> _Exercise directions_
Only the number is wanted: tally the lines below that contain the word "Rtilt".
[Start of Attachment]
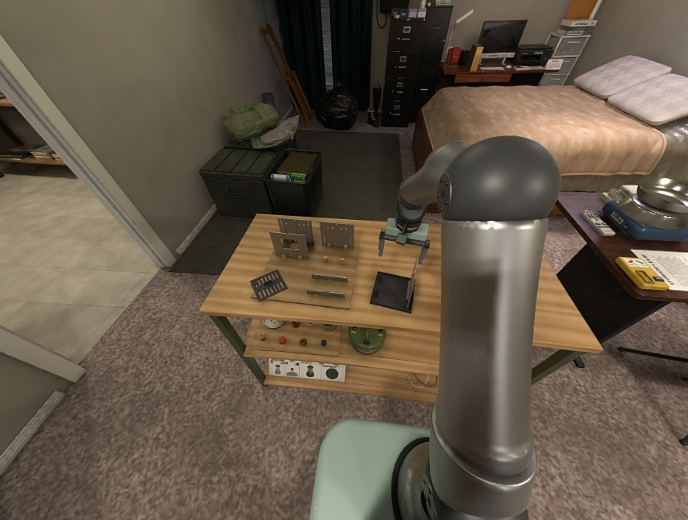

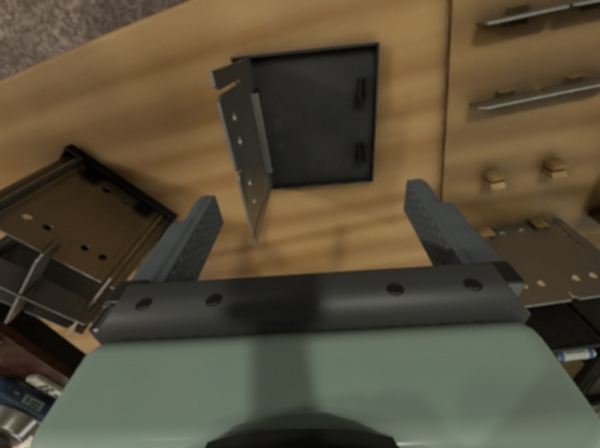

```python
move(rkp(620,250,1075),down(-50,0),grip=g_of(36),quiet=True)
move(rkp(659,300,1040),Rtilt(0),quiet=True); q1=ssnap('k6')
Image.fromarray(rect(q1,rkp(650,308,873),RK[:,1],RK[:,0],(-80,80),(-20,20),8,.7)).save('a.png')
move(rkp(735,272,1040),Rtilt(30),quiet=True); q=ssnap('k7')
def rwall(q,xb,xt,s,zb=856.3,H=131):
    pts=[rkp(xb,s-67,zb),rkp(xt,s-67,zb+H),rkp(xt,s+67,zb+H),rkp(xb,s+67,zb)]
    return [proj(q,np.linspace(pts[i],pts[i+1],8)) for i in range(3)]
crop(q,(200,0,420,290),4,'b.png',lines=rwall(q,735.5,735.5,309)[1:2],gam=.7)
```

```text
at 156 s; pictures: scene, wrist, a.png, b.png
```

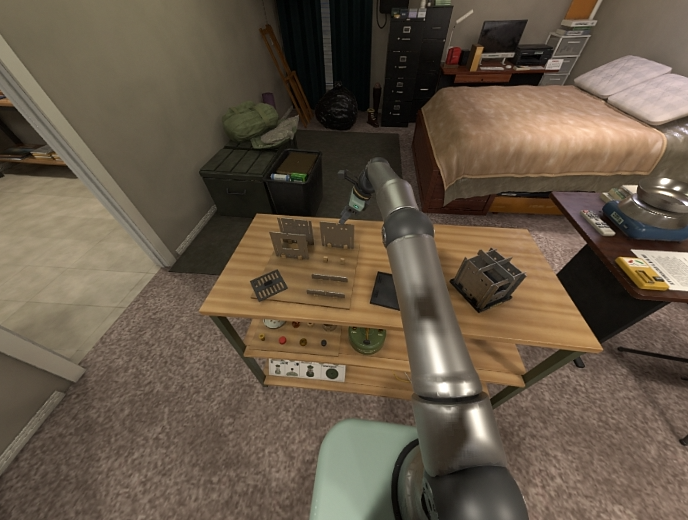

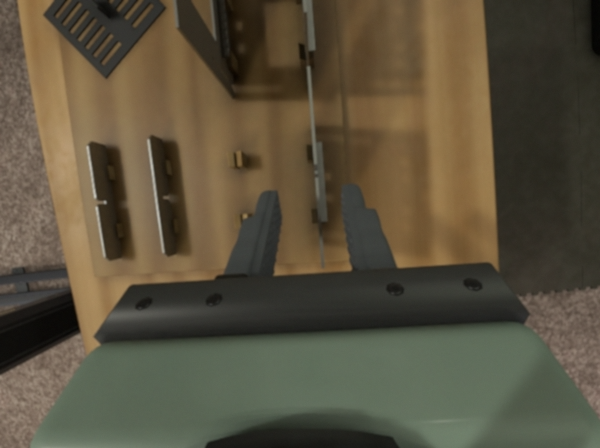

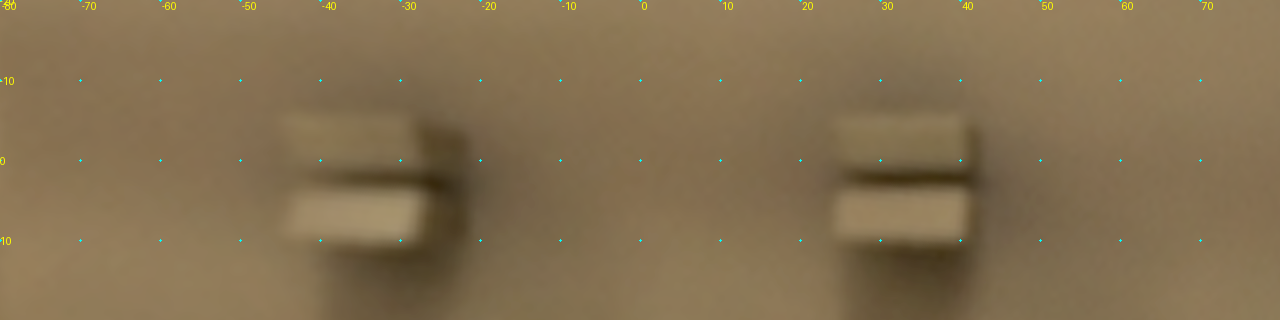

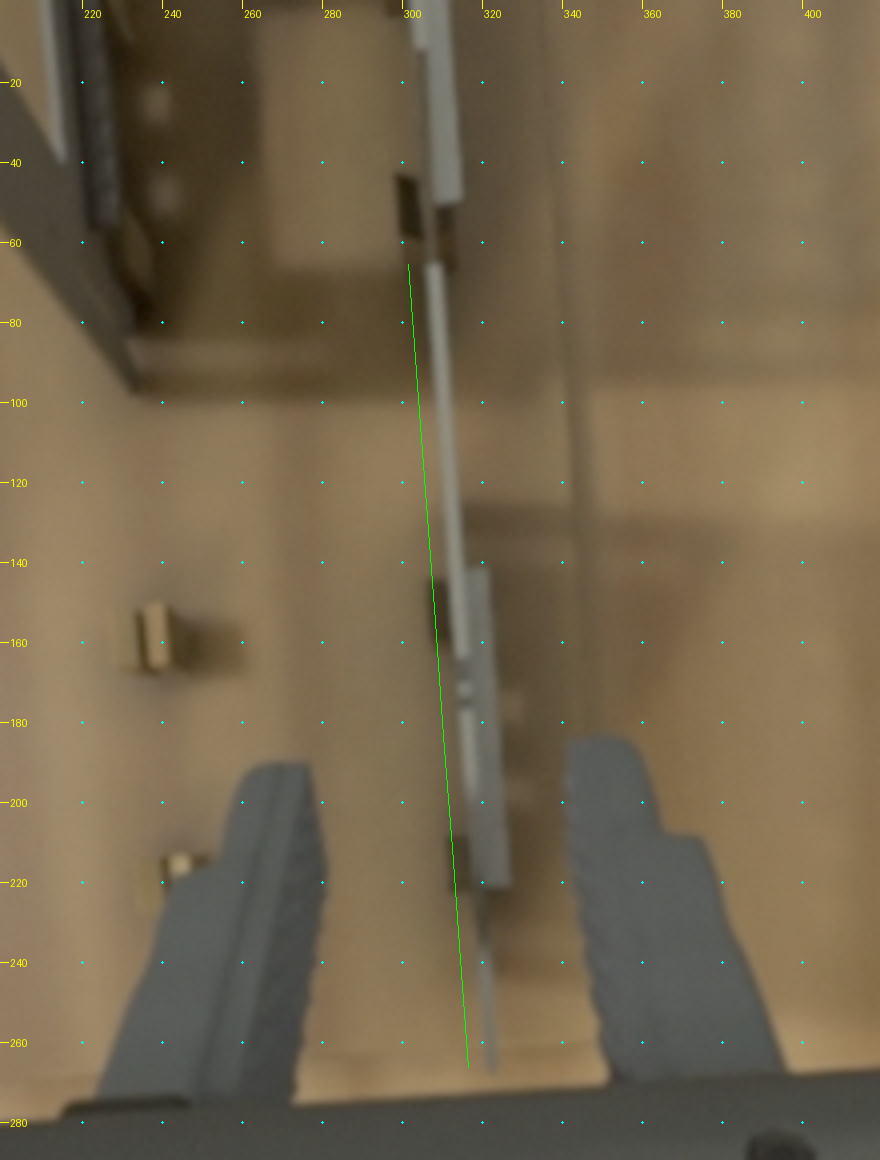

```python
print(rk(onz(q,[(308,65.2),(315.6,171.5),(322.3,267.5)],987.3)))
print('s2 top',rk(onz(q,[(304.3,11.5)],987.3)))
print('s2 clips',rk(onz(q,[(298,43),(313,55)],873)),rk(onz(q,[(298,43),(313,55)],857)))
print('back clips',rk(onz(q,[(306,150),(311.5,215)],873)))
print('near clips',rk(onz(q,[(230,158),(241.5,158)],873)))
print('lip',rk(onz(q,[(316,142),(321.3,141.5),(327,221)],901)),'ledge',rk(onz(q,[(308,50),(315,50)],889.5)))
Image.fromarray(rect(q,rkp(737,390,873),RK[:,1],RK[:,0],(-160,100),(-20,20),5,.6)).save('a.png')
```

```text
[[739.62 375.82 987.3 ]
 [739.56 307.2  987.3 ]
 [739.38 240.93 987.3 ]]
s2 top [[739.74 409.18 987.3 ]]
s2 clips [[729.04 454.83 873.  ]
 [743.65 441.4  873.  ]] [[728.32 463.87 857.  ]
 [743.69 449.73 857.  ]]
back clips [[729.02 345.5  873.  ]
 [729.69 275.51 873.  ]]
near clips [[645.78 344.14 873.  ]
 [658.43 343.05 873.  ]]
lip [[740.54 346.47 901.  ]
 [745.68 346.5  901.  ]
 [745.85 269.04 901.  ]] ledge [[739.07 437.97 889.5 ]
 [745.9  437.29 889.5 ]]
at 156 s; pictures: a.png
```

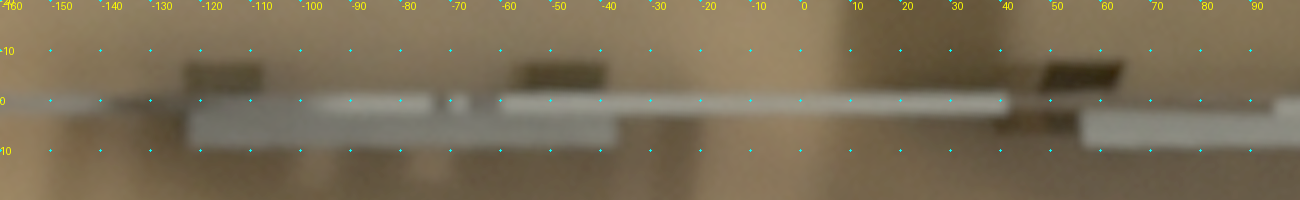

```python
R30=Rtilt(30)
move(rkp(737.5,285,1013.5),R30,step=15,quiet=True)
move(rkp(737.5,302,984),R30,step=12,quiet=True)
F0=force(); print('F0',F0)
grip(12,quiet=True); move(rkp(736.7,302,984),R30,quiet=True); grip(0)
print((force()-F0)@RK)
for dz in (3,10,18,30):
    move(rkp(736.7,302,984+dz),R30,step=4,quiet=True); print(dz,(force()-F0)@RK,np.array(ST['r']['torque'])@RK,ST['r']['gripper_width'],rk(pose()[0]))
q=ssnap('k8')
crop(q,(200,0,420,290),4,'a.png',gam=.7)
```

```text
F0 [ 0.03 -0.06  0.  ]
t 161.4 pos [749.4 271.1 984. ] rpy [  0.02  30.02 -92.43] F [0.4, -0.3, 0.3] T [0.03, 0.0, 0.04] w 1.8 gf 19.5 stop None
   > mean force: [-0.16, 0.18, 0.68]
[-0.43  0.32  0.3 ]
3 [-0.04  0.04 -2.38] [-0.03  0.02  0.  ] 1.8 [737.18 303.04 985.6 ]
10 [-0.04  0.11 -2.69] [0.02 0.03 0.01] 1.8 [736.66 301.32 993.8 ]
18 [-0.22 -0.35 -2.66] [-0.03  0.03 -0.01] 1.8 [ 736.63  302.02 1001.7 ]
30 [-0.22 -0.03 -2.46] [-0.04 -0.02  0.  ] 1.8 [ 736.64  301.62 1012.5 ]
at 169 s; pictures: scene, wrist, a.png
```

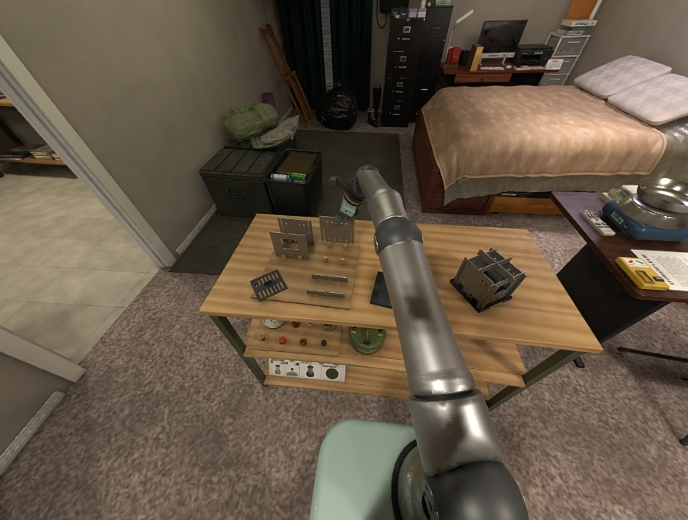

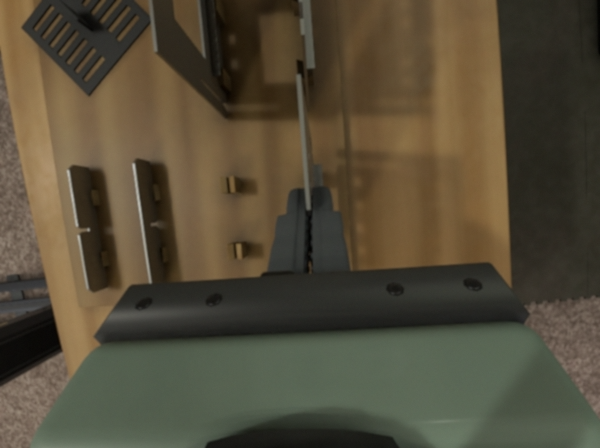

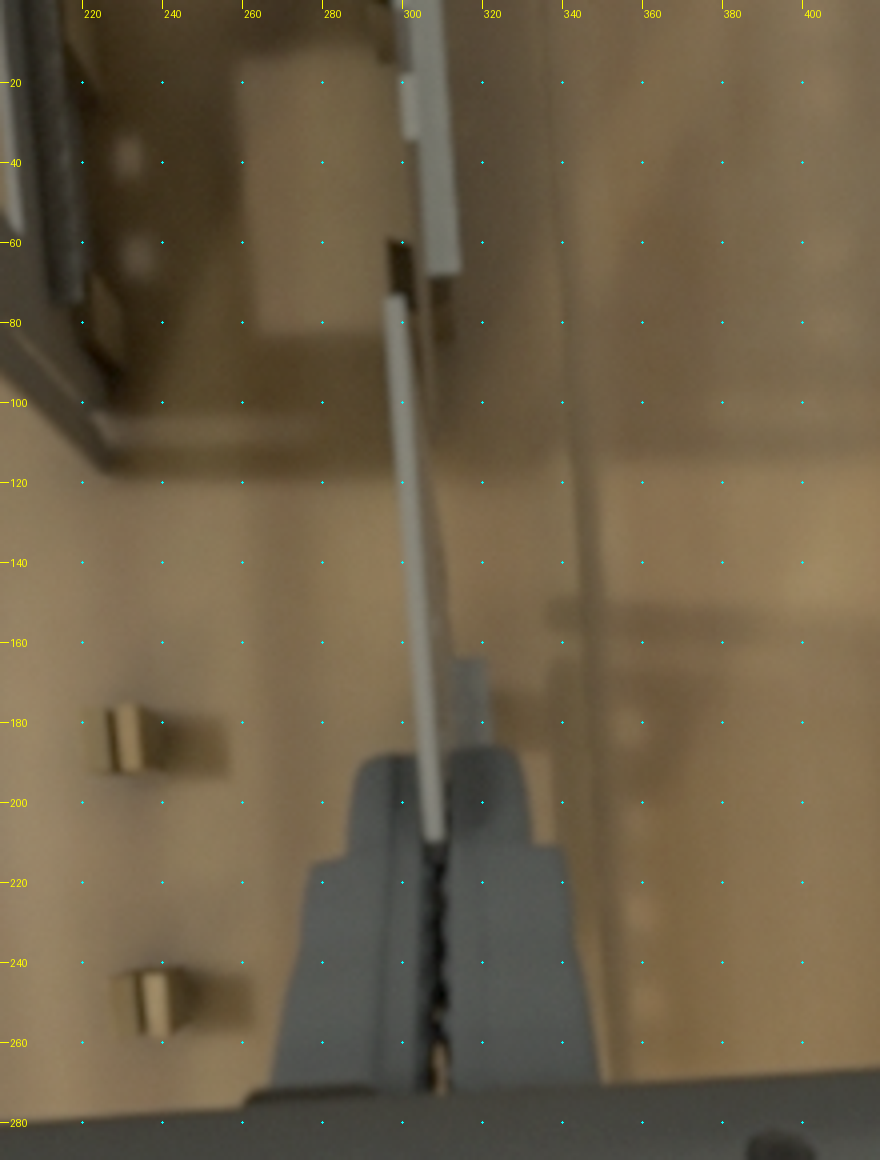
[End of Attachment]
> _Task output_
3